Reconstruct World B: In Reconstruct World B, party $C$ is slow during Share, $D$ has input 1 and is slow during Reconstruct, party $A$ is malicious: during Share, it acts correctly, but during Reconstruct, it acts as if $D$ had input 0.

Reconstruct World Hybrid: In Reconstruct World Hybrid, $D$ is malicious and executes the attack in Share World Hybrid. After completing the Share protocol, $D$ goes silent and lets $A$, $B$ and $C$ run without interruption in the Reconstruct protocol.

The main challenge here is to show that the malicious party can “act as if $D$ had the opposite value” by using the probability distribution induced by the conditional event of completing the Share protocol in the Share World Hybrid. As shown above, whichever messages $A$ and $B$ exchange during the Share protocol, those messages must be possible both in the case that $D$ shares 0 and in the case that $D$ shares $1$. We will show the attack for Reconstruct World A (the same attack works for Reconstruct World B). After completing the Share protocol, $A$ can claim that $D$ guessed its randomness correctly and sent it messages corresponding to sharing the value $1$. $A$ already knows which messages it exchanged with $B$, and those messages must be possible if $D$ shares the value $1$. This means that $A$ can find some set of messages $D$ could have sent that would result in $A$ sending the messages it sent. Very importantly, even though the original attack in Share World Hybrid would only succeed with some nonzero probability, $A$ can always claim $D$’s attack succeeded, because it already knows which messages it exchanged with $B$. This also means that Reconstruct World A is indistinguishable from Reconstruct World Hybrid conditioned upon the event that $D$’s original attack succeeded. This is the core of the boosting technique.

We can now finally look at party $C$ and construct a chain of indistinguishable worlds: Reconstruct World A is indistinguishable from Reconstruct World Hybrid, conditioned upon $D$’s attack succeeding, which is indistinguishable from Reconstruct World B. In Reconstruct World Hybrid, if $D$’s attack succeeds, all non-faulty complete the Share protocol and start the Reconstruct protocol. This also means that they all complete the Reconstruct protocol and output some value. Since Reconstruct Worlds A and B are indistinguishable from Reconstruct World Hybrid conditioned upon $D$’s attack succeeding, all non-faulty complete the Reconstruct protocol in those worlds as well. The fact that Reconstruct World A is indistinguishable from Reconstruct world B implies that party $C$ must output the wrong value with a constant (large) probability. Proving this indistinguishability chain by using the conditional probability distribution of completing the Share protocol in the Reconstruct World Hybrid is subtle and non-trivial.

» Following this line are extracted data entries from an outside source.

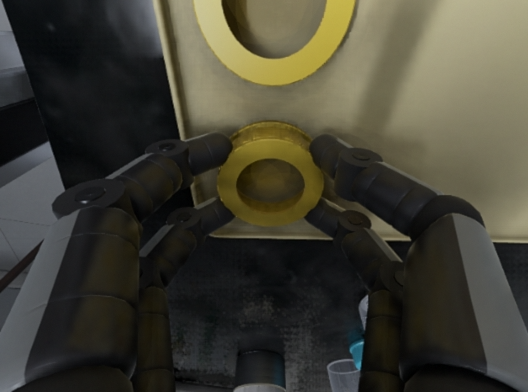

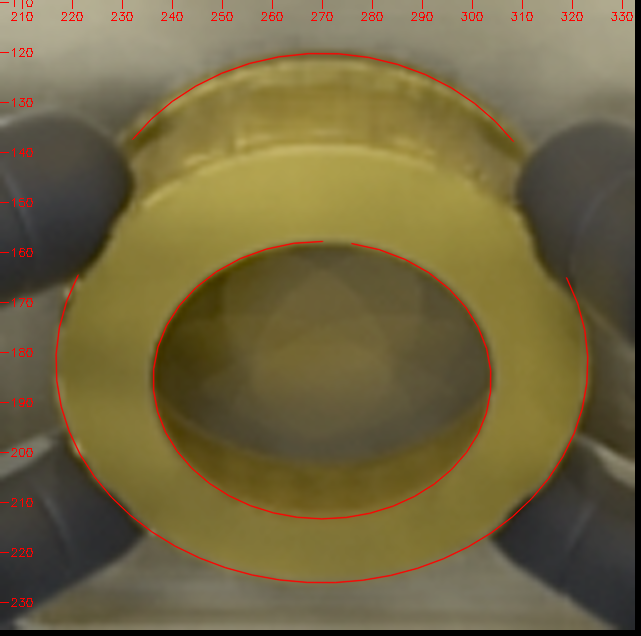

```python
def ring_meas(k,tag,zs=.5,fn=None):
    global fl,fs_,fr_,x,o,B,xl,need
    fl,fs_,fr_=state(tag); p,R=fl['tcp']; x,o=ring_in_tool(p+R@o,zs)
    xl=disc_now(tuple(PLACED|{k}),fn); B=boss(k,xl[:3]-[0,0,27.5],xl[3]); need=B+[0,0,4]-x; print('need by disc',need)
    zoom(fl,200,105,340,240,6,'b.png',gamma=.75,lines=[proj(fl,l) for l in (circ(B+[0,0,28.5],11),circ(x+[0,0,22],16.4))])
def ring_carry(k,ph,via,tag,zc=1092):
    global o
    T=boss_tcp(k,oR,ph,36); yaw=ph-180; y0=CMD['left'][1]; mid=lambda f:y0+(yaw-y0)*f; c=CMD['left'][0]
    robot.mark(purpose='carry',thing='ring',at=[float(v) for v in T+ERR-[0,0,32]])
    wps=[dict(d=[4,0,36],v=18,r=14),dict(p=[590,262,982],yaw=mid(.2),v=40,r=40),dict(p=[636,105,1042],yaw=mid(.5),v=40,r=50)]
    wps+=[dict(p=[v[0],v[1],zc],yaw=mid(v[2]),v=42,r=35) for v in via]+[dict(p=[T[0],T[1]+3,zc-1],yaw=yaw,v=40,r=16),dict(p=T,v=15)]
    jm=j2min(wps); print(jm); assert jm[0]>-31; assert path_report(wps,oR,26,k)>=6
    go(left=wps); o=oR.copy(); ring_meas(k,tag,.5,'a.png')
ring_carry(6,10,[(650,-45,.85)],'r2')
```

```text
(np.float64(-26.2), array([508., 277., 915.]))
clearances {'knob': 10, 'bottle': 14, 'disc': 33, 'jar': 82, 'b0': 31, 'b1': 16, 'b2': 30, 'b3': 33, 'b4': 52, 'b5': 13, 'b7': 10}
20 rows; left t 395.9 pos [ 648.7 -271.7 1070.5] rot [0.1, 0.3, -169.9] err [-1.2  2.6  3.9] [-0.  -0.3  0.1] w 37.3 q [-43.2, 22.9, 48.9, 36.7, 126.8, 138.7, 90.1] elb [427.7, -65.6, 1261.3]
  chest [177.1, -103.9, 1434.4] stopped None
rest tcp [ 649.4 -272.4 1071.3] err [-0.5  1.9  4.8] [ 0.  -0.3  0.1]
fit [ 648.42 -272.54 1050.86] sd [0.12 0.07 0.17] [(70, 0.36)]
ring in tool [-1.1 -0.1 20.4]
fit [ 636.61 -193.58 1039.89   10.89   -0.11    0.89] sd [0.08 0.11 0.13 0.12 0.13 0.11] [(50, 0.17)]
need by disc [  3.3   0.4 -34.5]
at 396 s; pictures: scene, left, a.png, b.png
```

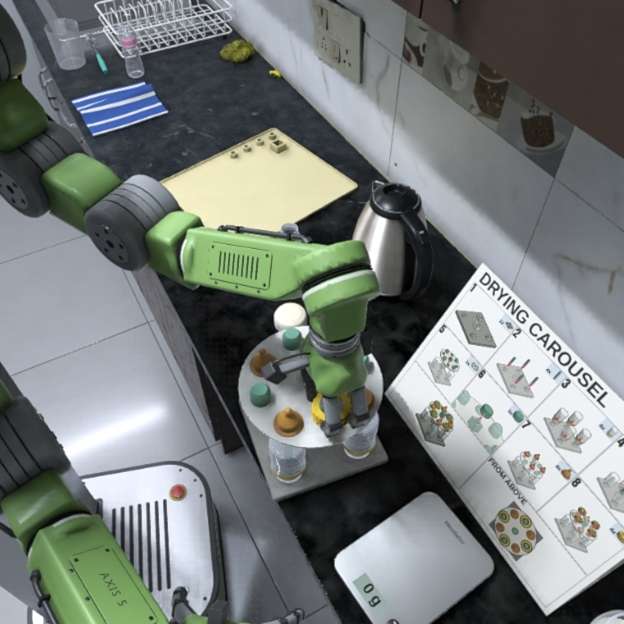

Observe that to get a constant probability of error, we strongly used the fact that party $C$ must complete the Reconstruct protocol and output some value. The reason party $C$ must complete and cannot wait for a message from $D$ is that it could be that we are in Reconstruct World Hybrid and $D$ will never respond. Let’s see where this proof would fail if we allowed even a small probability of deadlock: in that case party $C$ could decide to wait for one more response! If $C$ were in either Reconstruct World A or B, it could indeed wait for $D$. This would only violate the termination property of the Reconstruct protocol in Reconstruct World Hybrid, but would only do so with a very small probability because there is a very small probability that the Share protocol of Share World Hybrid will complete!

To conclude we showed that if you assume there is no deadlock, then a malicious strategy in the Share protocol causing a small (non-zero) error probability can be boosted to a malicious strategy in the Reconstruct protocol causing a large (constant) probability of error, under the assumption that there is never a deadlock.

The contrapositive is: there cannot be a protocol that is both: (1) correct with some constant probability, and (2) has a measure zero probability of deadlock. This concludes the lower bound overview.

For a full proof that strengthens the BKR statement (and a fascinating new upper bound showing what can be done without a non-zero probability of non-termination) please see our PODC 2020 paper.